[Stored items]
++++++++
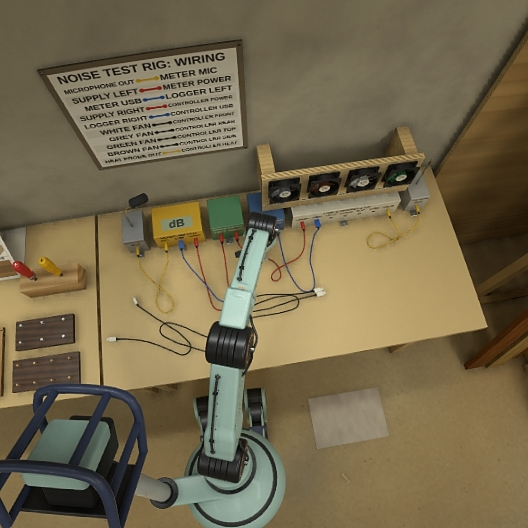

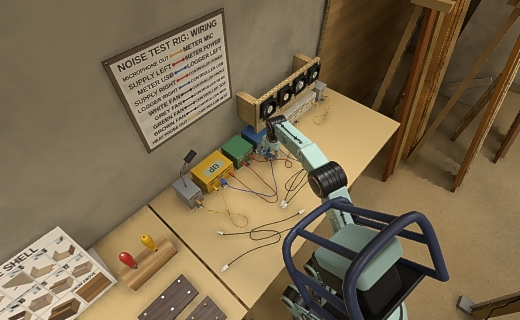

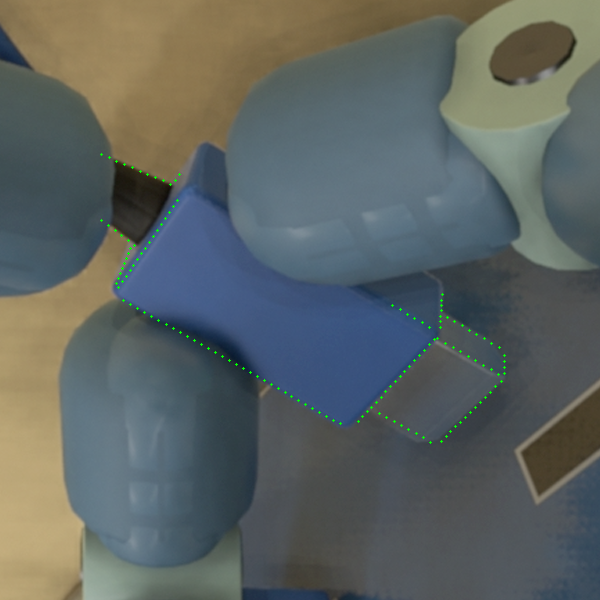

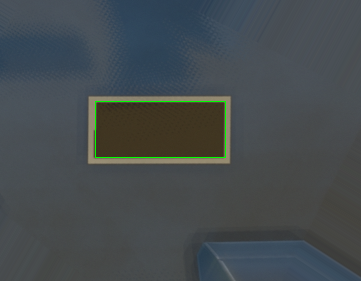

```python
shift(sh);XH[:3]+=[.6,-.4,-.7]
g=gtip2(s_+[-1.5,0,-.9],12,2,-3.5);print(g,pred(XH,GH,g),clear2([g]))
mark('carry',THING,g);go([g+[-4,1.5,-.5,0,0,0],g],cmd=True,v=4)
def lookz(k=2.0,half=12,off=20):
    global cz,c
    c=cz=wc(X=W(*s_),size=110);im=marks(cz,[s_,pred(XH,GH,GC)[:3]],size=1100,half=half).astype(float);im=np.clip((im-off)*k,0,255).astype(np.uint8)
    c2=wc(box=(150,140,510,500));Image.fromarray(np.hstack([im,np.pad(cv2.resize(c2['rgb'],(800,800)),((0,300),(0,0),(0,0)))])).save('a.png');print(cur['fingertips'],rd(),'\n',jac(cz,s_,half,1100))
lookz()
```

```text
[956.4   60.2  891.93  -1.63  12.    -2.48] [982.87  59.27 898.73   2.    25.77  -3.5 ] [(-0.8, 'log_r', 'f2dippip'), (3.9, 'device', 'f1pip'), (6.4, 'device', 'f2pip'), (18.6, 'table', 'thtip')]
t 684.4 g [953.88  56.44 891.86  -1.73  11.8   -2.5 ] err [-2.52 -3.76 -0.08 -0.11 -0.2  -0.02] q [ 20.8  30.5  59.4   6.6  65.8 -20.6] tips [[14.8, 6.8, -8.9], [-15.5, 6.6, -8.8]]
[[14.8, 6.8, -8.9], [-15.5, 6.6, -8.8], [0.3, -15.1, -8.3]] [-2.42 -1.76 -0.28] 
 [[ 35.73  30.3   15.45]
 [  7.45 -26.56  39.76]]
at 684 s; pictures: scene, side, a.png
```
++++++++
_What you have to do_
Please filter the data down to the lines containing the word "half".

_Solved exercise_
def lookz(k=2.0,half=12,off=20):
    c=cz=wc(X=W(*s_),size=110);im=marks(cz,[s_,pred(XH,GH,GC)[:3]],size=1100,half=half).astype(float);im=np.clip((im-off)*k,0,255).astype(np.uint8)
    c2=wc(box=(150,140,510,500));Image.fromarray(np.hstack([im,np.pad(cv2.resize(c2['rgb'],(800,800)),((0,300),(0,0),(0,0)))])).save('a.png');print(cur['fingertips'],rd(),'\n',jac(cz,s_,half,1100))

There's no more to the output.